Robert Bowman: The Word-Faith Controversy
Robert M. Bowman, Jr., The Word-Faith Controversy: Understanding the Health and Wealth Gospel (Grand Rapids: Baker, 2001), 254 pages, ISBN 9780801063442.
When I came across Bowman’s book The Word-Faith Controversy, I was very interested in his approach and conclusions because I had earlier done my Th.D. dissertation on nineteenth and twentieth century “faith theologies.” Bowman’s book is a significant contribution to the study of the Word of Faith movement. While not uncritical of the movement, he takes exception to many of the conclusions of Hank Hanegraaff (Christianity in Crisis) and D.R. McConnell (A Different Gospel). Contrary to Hanegraaff, he does not portray the movement as monolithic, but recognizes diversity and disagreement within the movement.
Bowman prefers to call E.W. Kenyon the “grandfather” of the Word-Faith movement, citing what he considers three other “fathers”: William Branham and the Latter Rain movement, Oral Roberts (whom he does not classify as Word-Faith), and especially Kenneth Hagin. He recognizes that Kenyon would not accept all that is taught in the Word-Faith movement (e.g., that God has a body or that believers are little gods), nor would Word-Faith leaders accept all that Kenyon taught (e.g., that tongues is not the initial evidence of the baptism in the Spirit). He concludes, “Kenyon is the source of most, but not all, of the distinctive and controversial teachings of the Word-Faith movement” (p. 38). Further, the Word-Faith teachers have sometimes gone beyond anything that Kenyon himself taught.

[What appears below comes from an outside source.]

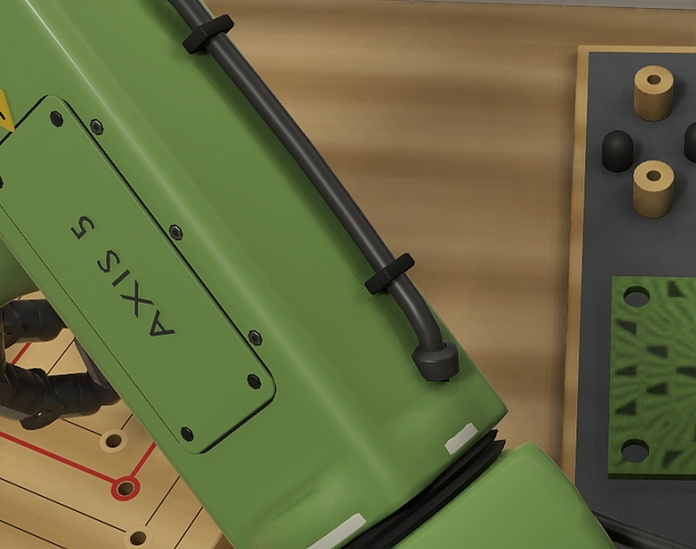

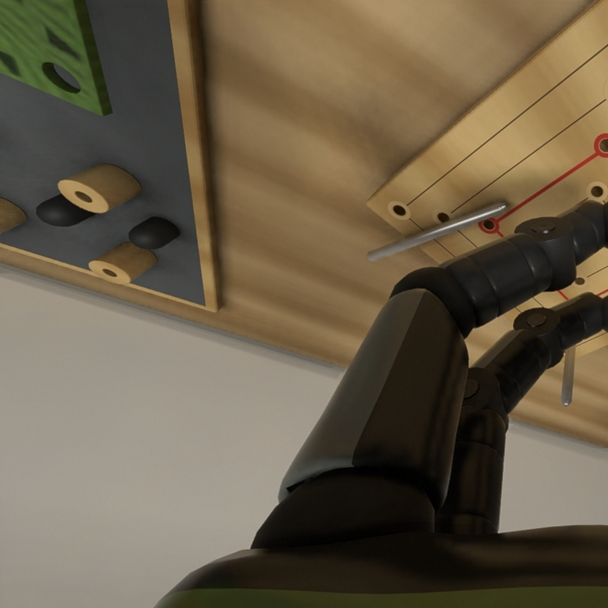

Taking a more scientific approach than McConnell and Hanegraaff, Bowman lists and compares 23 standard New Thought concepts with Christian Science and Kenyon. From this statistical analysis, he concludes that while there is much in common between Christian Science and New Thought, there is “little resemblance” between Kenyon and New Thought. Further, he concludes that Kenyon is “far closer to orthodoxy than is Christian Science” (p. 46). Kenyon may share some similarity with metaphysical thought, but his views are “fundamentally different” (p. 48). He demonstrates that McConnell’s methodology is faulty, and thus his conclusions regarding Kenyon’s connections with metaphysical New Thought are deeply flawed. While there may have been some metaphysical influence, Kenyon’s views are more unlike such concepts than like.
Bowman goes on to show that Kenyon’s teaching was rooted more in the pre-Pentecostal Higher Life, Keswick, healing and proto-Pentecostal movements. He cites examples of such teaching including Andrew Murray, Hannah Whitall Smith, Charles Cullis, A.J. Gordon, and others, especially concentrating on the teachings of A.B. Simpson and John G. Lake. He is less critical of the Keswick/Higher Life stream than Dale Simmons (E.W. Kenyon and the Postbelllum Pursuit of Peace, Power, and Prosperity), seeing less similarity between the Keswick/Higher Life tradition and metaphysical teaching.